Although the case of the box-shaped resin molded product has been described above, the present invention is not limited to this embodiment, and other three-dimensional three-dimensionally shaped resin molded products can be used. Applicable.

[0025]

As described above, according to the present invention, it is possible to predict the frictional force between the resin surface and the mold surface that occurs when the resin molded product is ejected at the time of releasing the mold. Can be optimized, and further, the shape of the resin molded product such as ribs and wall thickness can be optimized. Moreover, since it can be performed more easily than the conventional method in which the trial die is repeatedly modified according to the rule of thumb, the development cost can be reduced by shortening the product development period and reducing the number of die trials. .

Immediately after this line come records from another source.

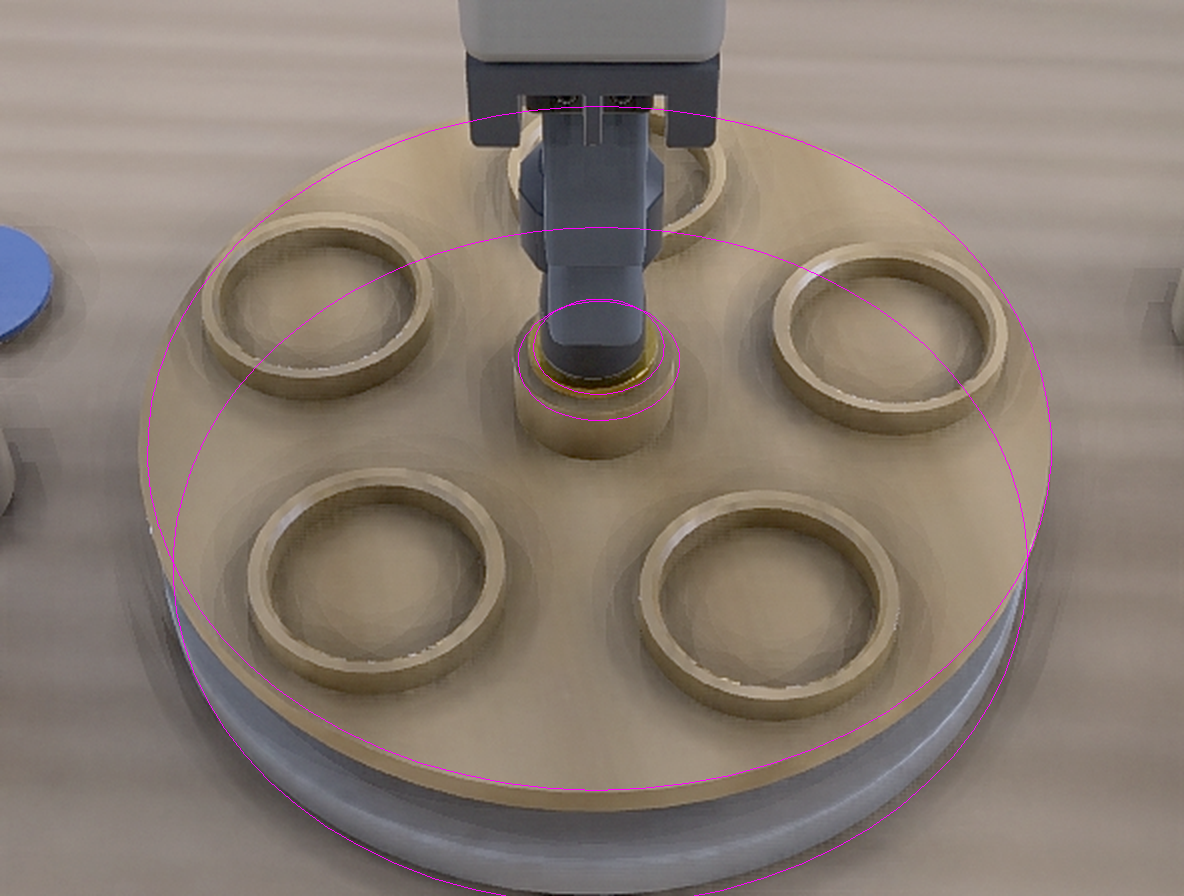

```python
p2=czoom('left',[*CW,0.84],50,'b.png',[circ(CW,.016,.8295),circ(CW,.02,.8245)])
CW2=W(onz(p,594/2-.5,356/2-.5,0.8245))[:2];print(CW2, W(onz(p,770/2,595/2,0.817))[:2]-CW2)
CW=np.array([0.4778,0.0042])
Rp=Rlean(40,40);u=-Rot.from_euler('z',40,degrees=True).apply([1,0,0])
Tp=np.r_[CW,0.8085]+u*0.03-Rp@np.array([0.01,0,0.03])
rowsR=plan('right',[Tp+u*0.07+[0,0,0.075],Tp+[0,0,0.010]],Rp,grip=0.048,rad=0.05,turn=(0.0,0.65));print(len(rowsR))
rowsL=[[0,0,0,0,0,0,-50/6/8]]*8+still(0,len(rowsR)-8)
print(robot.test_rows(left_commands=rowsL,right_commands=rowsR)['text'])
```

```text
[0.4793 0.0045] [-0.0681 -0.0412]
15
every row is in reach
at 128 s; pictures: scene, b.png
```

[Brief description of drawings]

1 is a flow chart showing the procedure for carrying out the method of the present invention.

FIG. 2 is a conceptual diagram showing a state in which the box-shaped resin molded product is divided into minute elements when the present invention is applied to the box-shaped resin molded product.

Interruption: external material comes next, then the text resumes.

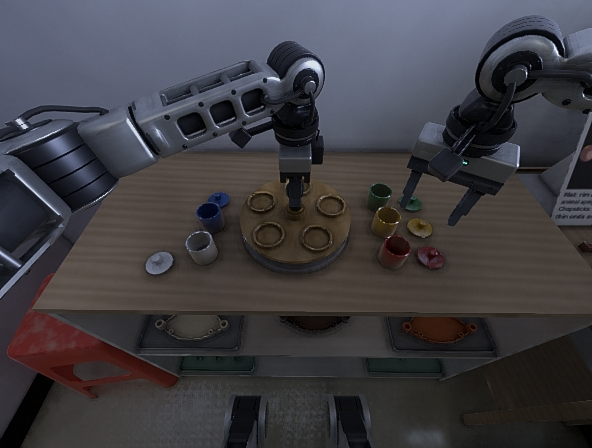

FIG. 3 is a conceptual diagram showing a comparison between the box-shaped resin molded product shown in FIG. 2 assuming that there is no mold and the case where there is a mold.

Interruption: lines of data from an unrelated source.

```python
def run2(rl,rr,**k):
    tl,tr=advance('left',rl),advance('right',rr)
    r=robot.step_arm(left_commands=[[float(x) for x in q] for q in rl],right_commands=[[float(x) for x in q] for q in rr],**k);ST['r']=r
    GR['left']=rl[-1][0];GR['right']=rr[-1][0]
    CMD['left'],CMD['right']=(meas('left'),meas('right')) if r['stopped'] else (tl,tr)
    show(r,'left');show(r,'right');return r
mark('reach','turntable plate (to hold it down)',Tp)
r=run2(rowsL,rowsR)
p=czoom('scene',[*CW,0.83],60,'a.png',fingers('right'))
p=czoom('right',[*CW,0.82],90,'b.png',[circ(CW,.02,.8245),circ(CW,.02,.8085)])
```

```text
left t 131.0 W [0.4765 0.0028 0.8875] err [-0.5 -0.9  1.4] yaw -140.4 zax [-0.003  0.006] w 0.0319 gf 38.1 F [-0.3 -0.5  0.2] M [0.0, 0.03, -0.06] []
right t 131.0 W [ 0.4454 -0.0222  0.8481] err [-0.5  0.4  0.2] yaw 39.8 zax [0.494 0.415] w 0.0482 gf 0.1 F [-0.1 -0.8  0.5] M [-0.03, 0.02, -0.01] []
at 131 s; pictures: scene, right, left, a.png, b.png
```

FIG. 4 is a conceptual diagram showing a portion of the box-shaped resin molded product shown in FIG. 2 where a frictional force is generated with respect to mold release.

FIG. 5 is a conceptual diagram exaggeratedly showing a state in which the box-shaped resin molded product shown in FIG. 2 is deformed by a protrusion pin at the time of release.

[Explanation of symbols]

10 Box-shaped resin molded product 20 Minute element S Shape of box-shaped resin molded product assuming that there is no mold S'Shape of box-shaped resin molded product constrained by mold X Protrusion direction A Action of frictional force Part B protruding pin position

Claims (3)

[Claims] 1. The shape of a resin molded product is divided into a plurality of minute elements, and the shrinkage strain at the time of releasing the resin molded product from the mold is determined for each of these minute elements, and the shrinkage for each minute element is calculated. From the strain and the restraint conditions by the mold, the reaction force R generated on the mold surface against the contraction of the resin is determined, and the frictional force F of the mold surface is determined from the reaction force R. A method for designing an injection-molded resin-molded product, wherein the position or the number of ejection pins at the time of release is set based on the distribution and size of the resin-molded product. 2. At least one of a restraint condition corresponding to the frictional force F, a load corresponding to the frictional force F, and a rigidity corresponding to the frictional force F, and a protrusion load of the protrusion pin when the resin molded product is ejected. The deformation, stress, and strain generated in the resin molded product are obtained, and the molding conditions such as the shape such as the wall thickness of the resin molded product or the protrusion time are set based on these deformation, stress, and strain. Injection molding resin molded product design method. 3. The deformation, stress and strain generated in the resin molded product when the resin molded product is ejected are obtained, and further the contraction and the deformation state until reaching the room temperature equilibrium state are obtained, and these deformation, stress and strain are calculated. The method for designing an injection-molded resin-molded product according to claim 2, wherein the shape such as the wall thickness of the resin-molded product is set based on the contracted or deformed state.